Defending Against Contagious Attacks on a Networkwith Resource Reallocation

Rufan Bai, Haoxing Lin, Xinyu Yang, Xiaowei Wu, Minming Li, Weijia Jia

In classic network security games, the defender distributes defending resources to the nodes of the network, and the attacker attacks a node, with the objective to maximize the damage caused. Existing models assume that the attack at node u causes damage only at u. However, in many real-world security scenarios, the attack at a node u spreads to the neighbors of u and can cause damage at multiple nodes, e.g., for the outbreak of a virus. In this paper, we consider the network defending problem against contagious attacks. Existing works that study shared resources assume that the resource allocated to a node can be shared or duplicated between neighboring nodes. However, in real world, sharing resource naturally leads to a decrease in defending power of the source node, especially when defending against contagious attacks.
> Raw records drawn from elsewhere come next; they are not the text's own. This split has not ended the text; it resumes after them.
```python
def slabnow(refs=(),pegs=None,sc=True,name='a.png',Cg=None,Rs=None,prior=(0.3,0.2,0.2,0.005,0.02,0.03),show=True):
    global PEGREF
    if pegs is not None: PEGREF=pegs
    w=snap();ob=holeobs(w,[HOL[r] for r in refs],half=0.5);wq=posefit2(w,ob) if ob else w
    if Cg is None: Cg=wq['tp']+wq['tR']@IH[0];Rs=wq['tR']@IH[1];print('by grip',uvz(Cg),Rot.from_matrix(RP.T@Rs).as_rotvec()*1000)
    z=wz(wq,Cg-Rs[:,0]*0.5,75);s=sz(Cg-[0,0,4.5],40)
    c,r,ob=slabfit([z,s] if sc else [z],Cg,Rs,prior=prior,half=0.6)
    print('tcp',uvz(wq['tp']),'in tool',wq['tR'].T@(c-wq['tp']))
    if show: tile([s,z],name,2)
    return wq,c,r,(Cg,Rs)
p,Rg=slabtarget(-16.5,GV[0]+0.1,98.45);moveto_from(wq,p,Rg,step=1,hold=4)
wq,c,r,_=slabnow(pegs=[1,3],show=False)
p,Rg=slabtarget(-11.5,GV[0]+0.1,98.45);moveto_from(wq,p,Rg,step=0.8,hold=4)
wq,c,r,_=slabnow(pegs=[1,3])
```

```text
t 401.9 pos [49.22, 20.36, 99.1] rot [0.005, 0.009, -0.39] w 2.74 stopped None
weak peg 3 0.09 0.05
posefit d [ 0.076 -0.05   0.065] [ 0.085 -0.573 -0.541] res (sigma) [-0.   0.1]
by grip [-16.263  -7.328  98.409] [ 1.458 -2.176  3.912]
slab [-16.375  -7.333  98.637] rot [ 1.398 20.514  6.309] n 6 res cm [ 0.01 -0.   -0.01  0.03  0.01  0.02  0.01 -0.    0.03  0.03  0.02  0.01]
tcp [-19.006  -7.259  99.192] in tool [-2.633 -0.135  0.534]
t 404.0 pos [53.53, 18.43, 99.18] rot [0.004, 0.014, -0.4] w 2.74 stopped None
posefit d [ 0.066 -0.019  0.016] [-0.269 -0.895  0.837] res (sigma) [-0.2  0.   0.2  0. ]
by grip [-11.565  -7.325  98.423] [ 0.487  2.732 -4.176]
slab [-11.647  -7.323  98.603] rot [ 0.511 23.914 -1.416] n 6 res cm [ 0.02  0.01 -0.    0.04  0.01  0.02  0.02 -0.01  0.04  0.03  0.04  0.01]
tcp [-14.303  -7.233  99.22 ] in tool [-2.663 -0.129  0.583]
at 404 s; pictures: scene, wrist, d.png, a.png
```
To this end, we study the model in which resources allocated to a node can only be transferred to its neighboring nodes, which we refer to as a reallocation process. We show that this more general model is difficult in two aspects: (1) even for a fixed allocation of resources, we show that computing the optimal reallocation is NP-hard; (2) for the case when reallocation is not allowed, we show that computing the optimal allocation (against contagious attack) is also NP-hard. For positive results, we give a mixed integer linear program formulation for the problem and a bi-criteria approximation algorithm. Our experimental results demonstrate that the allocation and reallocation strategies our algorithm computes perform well in terms of minimizing the damage due to contagious attacks.